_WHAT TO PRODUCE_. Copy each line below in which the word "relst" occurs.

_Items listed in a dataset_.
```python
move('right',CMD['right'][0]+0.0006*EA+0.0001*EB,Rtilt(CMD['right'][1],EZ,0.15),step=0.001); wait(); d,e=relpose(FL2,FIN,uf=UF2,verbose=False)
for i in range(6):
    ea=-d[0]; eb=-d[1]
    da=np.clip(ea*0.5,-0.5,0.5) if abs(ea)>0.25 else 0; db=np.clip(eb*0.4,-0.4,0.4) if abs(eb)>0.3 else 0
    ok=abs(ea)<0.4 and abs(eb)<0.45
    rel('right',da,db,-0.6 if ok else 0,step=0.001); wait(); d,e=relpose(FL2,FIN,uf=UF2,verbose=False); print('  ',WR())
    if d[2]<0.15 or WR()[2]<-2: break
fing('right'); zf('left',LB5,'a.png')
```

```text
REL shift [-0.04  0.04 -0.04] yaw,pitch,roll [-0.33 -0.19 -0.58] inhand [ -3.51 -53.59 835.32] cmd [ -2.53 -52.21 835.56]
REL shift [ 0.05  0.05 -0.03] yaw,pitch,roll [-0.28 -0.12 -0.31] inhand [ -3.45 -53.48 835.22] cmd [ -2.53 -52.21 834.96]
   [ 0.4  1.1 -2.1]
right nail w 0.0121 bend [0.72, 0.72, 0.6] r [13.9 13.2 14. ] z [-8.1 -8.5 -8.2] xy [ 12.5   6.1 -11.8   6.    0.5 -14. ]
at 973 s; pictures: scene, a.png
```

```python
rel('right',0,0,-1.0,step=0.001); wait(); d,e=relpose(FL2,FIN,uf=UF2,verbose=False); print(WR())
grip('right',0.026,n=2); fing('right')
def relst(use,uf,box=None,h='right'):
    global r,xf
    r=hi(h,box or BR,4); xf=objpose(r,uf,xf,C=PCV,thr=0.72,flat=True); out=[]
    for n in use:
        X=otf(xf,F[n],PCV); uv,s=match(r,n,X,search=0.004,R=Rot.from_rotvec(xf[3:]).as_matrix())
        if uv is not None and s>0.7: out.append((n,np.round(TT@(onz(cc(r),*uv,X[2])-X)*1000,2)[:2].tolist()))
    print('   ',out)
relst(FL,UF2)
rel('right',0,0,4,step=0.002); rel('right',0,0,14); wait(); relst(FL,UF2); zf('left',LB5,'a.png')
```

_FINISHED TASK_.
def relst(use,uf,box=None,h='right'):
relst(FL,UF2)
rel('right',0,0,4,step=0.002); rel('right',0,0,14); wait(); relst(FL,UF2); zf('left',LB5,'a.png')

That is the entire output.